Cordilleran Section - 99th Annual (April 1–3, 2003)

Paper No. 8
Presentation Time: 8:30 AM-5:30 PM

MARINE GEOPHYSICAL TRANSECT OF THE CONTINENTAL BORDERLAND AND ADJACENT PACIFIC SEAFLOOR, CALIFORNIA AND MEXICO


STOCK, Joann M.1, ARAGON-ARREOLA, Manuel2 and CLAYTON, Robert1, (1)Seismological Laboratory, California Institute of Technology, Caltech 252-21, Pasadena, CA 91125, (2)Geologia, CICESE, Km 107 Carretera Tijuana-Ensenada, Ensenada, B.C, 28060, Mexico, jstock@gps.caltech.edu

Geophysical cruise Nathaniel B. Palmer 02-07 traversed from Port Hueneme, CA to New Zealand in November 2002. We collected gravity, swath bathymetry, echo sounder, and magnetics data on the transit, as part of a Caltech marine geophysics class.
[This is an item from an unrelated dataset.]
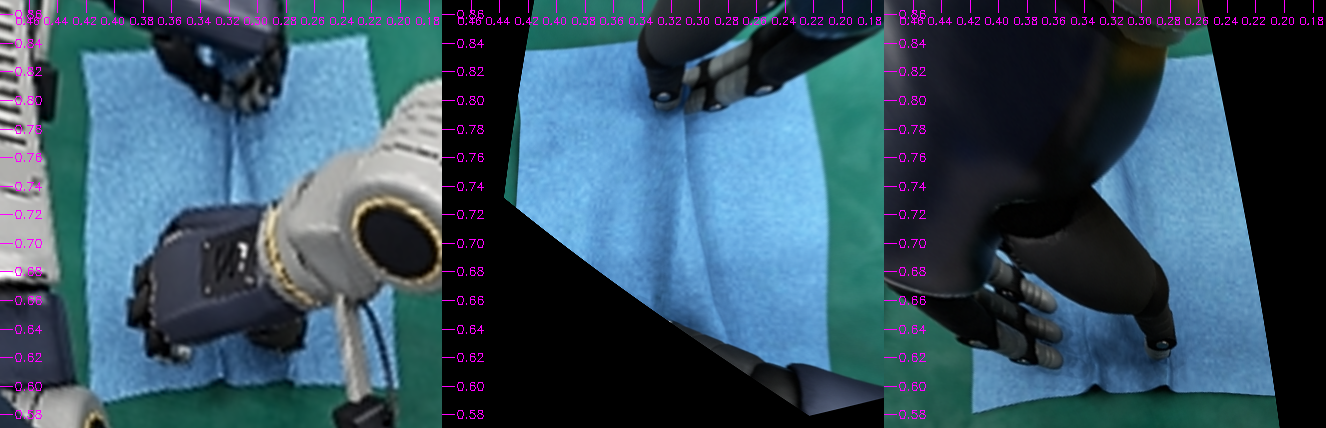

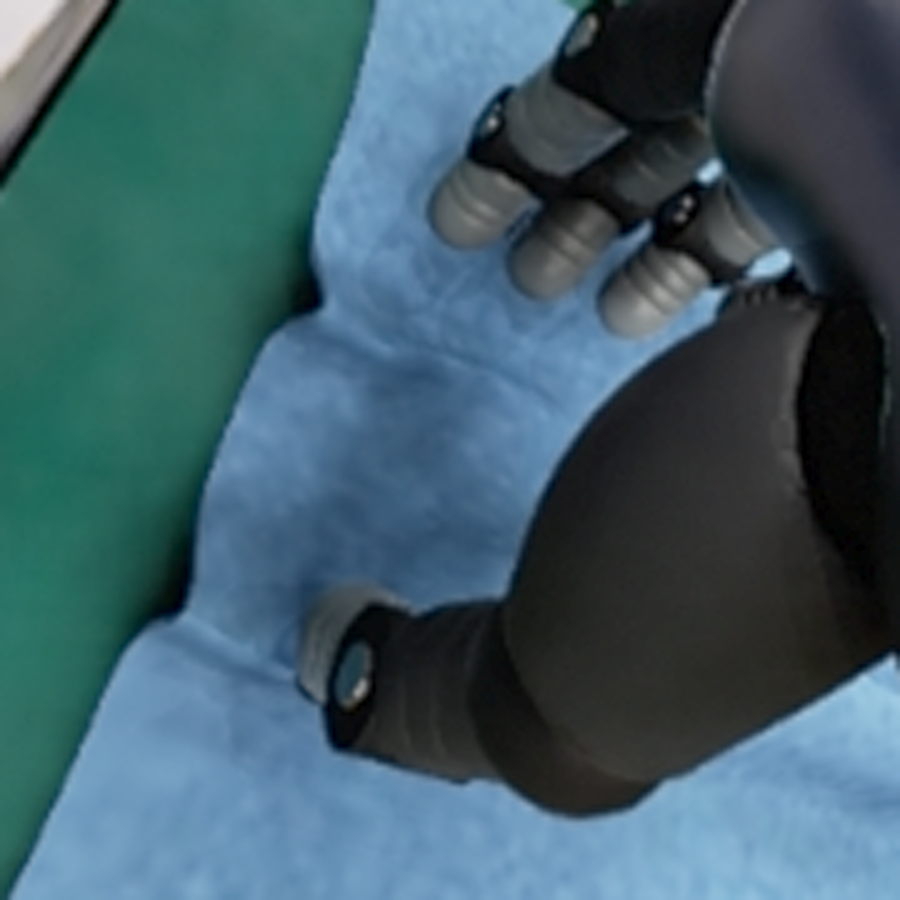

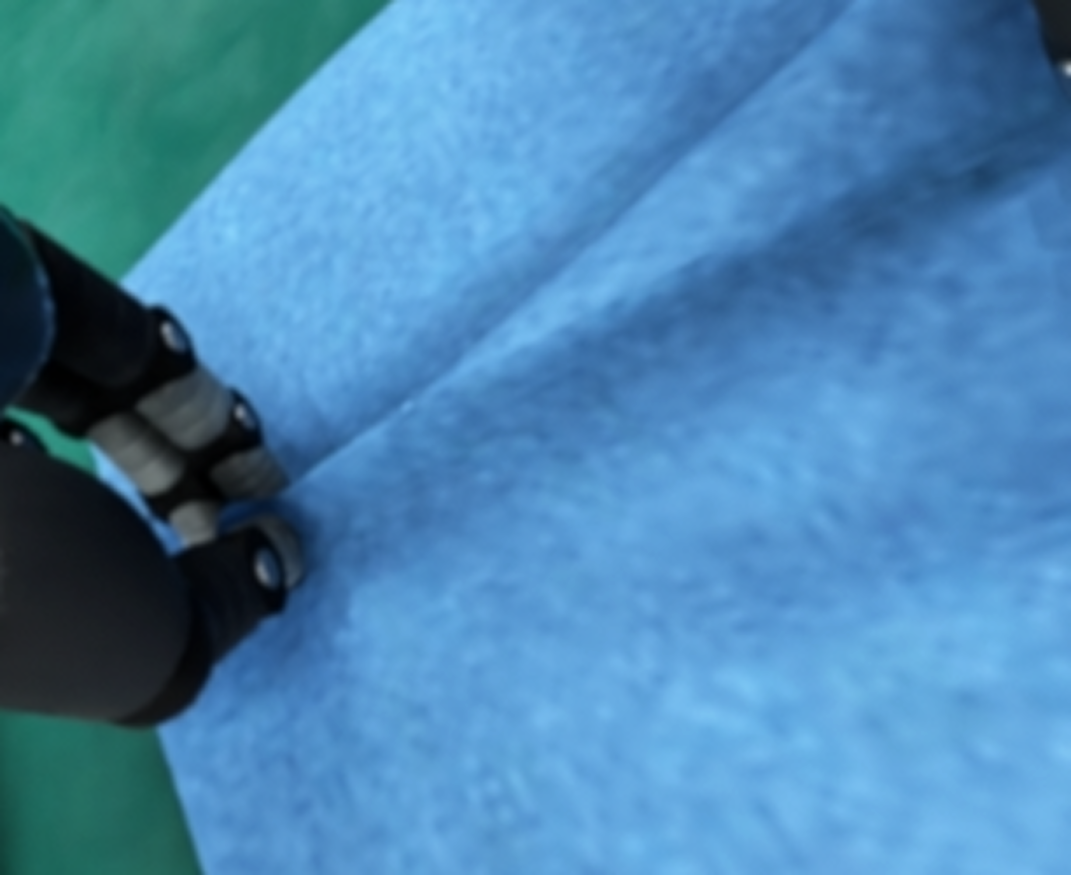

The project was sponsored by NSF-OPP. Our focus in the continental borderland was to study some of the major faults and basins using primarily bathymetry and gravity. The ship has a new Simrad EM120 multibeam system with 191 beams in a swath up to 150 degrees wide, which returned bathymetry, amplitude, and sidescan with a swath width up to 7 times the water depth; and an ODEC Bathy2000 3.5 kHz wide-beam (30 degree aperture) echo sounder with 100 m subbottom penetration. The Bathy2000 subbottom files were stored in SEGY format, and retrieved with seismic data processing software to reveal the surficial strata and /or rocks. Our track headed roughly S from Port Hueneme across the Santa Cruz Island fault and the fault S of San Nicolas island, and then SSE in the Nicolas forearc terrain of the borderland. Here, we see some NNW-striking faults in an en-echelon pattern with left-stepping segments on a scale of approximately 5 km along strike. We followed a track along the E side of the Velero Basin to 31 N, 118 W, where we turned and went SW across the Patton Escarpment to the Pacific oceanic lithosphere. We find some evidence for near-surface offset on some faults, visible in the subbottom penetration data. Gravity anomalies were generally correlated with large-scale structural highs and lows. The most negative gravity anomaly we recorded in this region was in the basin south of San Nicolas island. Swath bathymetry west of the borderland revealed structures due to Pacific-Farallon and Pacific- microplate spreading including abyssal hill fabric and pseudofault traces. Further analysis of our data set may help to constrain the degree of recent activity, and/or modification by sedimentary processes, of these borderland faults.